Когда Попси-кон с планеты Палистрата посетил Великий Гусляр, он пользовался бескорыстным гостеприимством Корнелия Удалова. Улетая, Попси-кон пригласил Удалова в гости в удобное для того время. Удобное время случилось следующим летом, и Корнелий Иванович собрался на Палистрату.

Невысокий стройный Попси-кон ждал Удалова на космодроме. Он был несказанно рад другу, обнял и поцеловал в щеки, чему научился на Земле. Беспрестанно болтая, расспрашивая об общих знакомых, о погоде, о жилищном строительстве и видах на урожай в Гусляре, он провел Удалова к своей машине, и они поехали в город.

Удалов с интересом смотрел по сторонам, разглядывая обитателей Палистраты и знакомясь с условиями их жизни.

Машина мягко катила по подметенным улицам столицы, обсаженным невысокими пышными деревьями, мимо скромных, изящных вывесок и со вкусом оформленных витрин. Казалось, что никто в этом городе не спешил, люди терпеливо ждали на перекрестках зеленый свет, чтобы пересечь улицу, дети были вымытые и аккуратные.

— Вот и наш дом, — сказал Попси-кон, останавливая машину у одноэтажного особняка, утопавшего в саду. — Здесь все, Удалов, к твоим услугам. Живи, сколько хочешь, развлекайся, телевизор на столе. Но поначалу на улицу без меня не выходи.

— А что, не изжиты случаи хулиганства? — спросил Удалов.
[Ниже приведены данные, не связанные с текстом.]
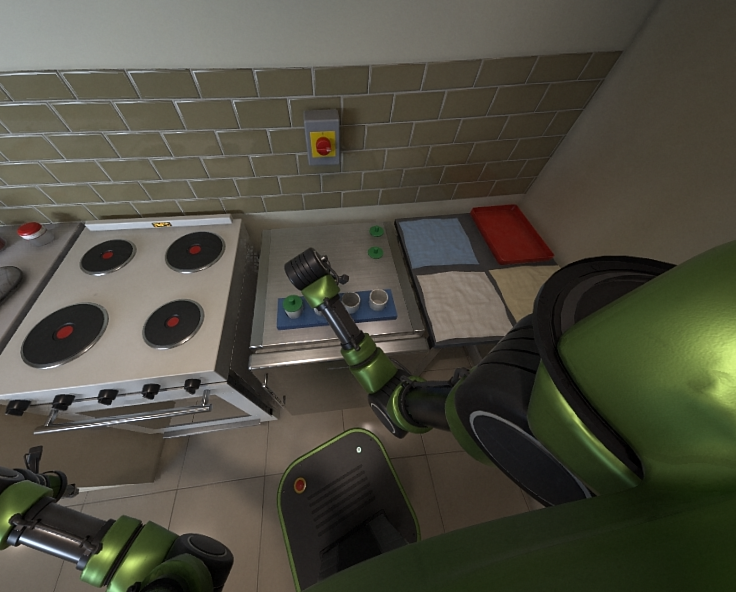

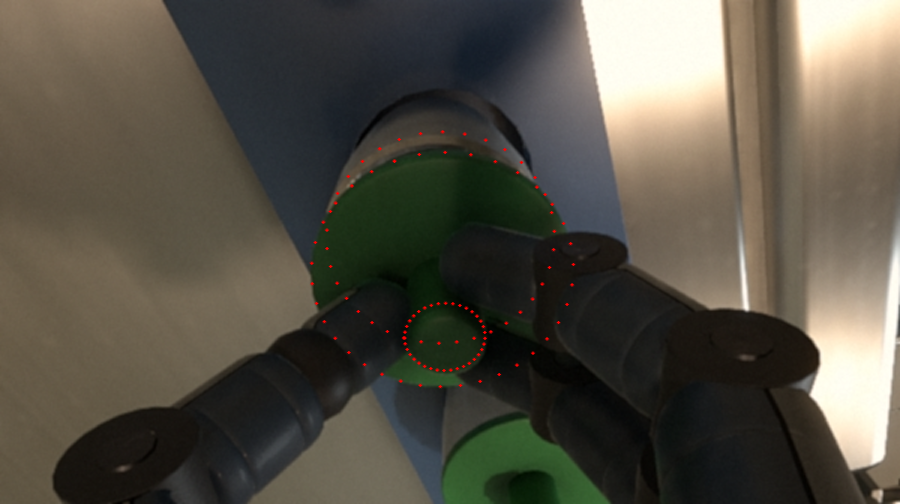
— Изжиты, — ответил Попси-кон. — Хулиганства у нас почти не наблюдается. Живем тихо. Заняты работой и творчеством. Но есть одна опасность для непосвященного…

Договорить Попси-кон не успел, потому что они вошли в гостиную, где поджидали домочадцы, и Удалов начал с ними знакомиться.
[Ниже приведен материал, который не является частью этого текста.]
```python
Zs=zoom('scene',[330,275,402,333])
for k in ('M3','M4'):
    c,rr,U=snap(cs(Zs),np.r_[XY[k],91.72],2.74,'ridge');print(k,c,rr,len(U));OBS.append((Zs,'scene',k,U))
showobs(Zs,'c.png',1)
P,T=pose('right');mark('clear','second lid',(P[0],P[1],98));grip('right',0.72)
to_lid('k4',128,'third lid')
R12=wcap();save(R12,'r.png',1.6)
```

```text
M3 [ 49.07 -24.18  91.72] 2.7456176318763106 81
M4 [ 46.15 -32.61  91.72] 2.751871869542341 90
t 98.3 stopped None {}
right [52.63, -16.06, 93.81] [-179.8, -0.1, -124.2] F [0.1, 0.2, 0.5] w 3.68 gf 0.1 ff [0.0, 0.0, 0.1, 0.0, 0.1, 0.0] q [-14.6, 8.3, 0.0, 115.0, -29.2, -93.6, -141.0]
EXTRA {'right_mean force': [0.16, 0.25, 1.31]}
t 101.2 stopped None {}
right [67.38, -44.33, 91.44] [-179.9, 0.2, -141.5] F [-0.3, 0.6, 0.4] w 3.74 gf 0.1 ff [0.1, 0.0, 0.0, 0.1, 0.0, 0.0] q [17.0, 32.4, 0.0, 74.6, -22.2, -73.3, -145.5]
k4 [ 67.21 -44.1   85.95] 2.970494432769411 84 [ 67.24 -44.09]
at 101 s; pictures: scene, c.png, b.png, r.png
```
Сначала к Удалову подошла маленькая девочка и сказала:

— Здравствуйте. Как долетели, голубчик? Не трясло?

— Спасибо, крошка, — сказал Удалов. — Долетел отлично. А ты уже в школу ходишь?

Он отыскал в кармане конфету трюфель и протянул ребенку.

Девочка хихикнула и взяла конфету.

— Ты мне не писал, что у тебя дочка есть, — сказал Удалов хозяину дома.

— Дочка? Нет, — ответил Попси, ласково улыбаясь. — Разреши представить. Это мой папа.

Девочка вежливо поклонилась и, сжимая в ручке конфету, бросилась бегом из комнаты.